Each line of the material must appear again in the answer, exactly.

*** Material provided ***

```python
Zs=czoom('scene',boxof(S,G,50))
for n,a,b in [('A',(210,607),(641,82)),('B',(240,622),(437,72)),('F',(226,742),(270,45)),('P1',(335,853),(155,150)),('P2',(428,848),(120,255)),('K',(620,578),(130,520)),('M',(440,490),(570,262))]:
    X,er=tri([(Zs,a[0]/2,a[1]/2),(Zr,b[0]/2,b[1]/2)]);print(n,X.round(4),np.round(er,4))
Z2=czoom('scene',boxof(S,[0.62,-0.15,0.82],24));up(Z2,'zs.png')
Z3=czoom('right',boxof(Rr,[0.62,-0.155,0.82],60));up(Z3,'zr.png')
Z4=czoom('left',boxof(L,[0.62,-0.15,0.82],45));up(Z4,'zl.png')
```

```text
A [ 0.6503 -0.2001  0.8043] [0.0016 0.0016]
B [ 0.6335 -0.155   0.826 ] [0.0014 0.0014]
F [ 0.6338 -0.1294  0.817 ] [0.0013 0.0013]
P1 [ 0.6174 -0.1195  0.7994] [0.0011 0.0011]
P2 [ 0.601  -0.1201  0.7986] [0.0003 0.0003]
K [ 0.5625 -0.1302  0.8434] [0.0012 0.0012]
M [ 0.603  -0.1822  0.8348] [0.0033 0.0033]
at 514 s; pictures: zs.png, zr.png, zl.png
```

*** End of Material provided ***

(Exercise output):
```python
Zs=czoom('scene',boxof(S,G,50))
for n,a,b in [('A',(210,607),(641,82)),('B',(240,622),(437,72)),('F',(226,742),(270,45)),('P1',(335,853),(155,150)),('P2',(428,848),(120,255)),('K',(620,578),(130,520)),('M',(440,490),(570,262))]:
    X,er=tri([(Zs,a[0]/2,a[1]/2),(Zr,b[0]/2,b[1]/2)]);print(n,X.round(4),np.round(er,4))
Z2=czoom('scene',boxof(S,[0.62,-0.15,0.82],24));up(Z2,'zs.png')
Z3=czoom('right',boxof(Rr,[0.62,-0.155,0.82],60));up(Z3,'zr.png')
Z4=czoom('left',boxof(L,[0.62,-0.15,0.82],45));up(Z4,'zl.png')
```

```text
A [ 0.6503 -0.2001  0.8043] [0.0016 0.0016]
B [ 0.6335 -0.155   0.826 ] [0.0014 0.0014]
F [ 0.6338 -0.1294  0.817 ] [0.0013 0.0013]
P1 [ 0.6174 -0.1195  0.7994] [0.0011 0.0011]
P2 [ 0.601  -0.1201  0.7986] [0.0003 0.0003]
K [ 0.5625 -0.1302  0.8434] [0.0012 0.0012]
M [ 0.603  -0.1822  0.8348] [0.0033 0.0033]
at 514 s; pictures: zs.png, zr.png, zl.png
```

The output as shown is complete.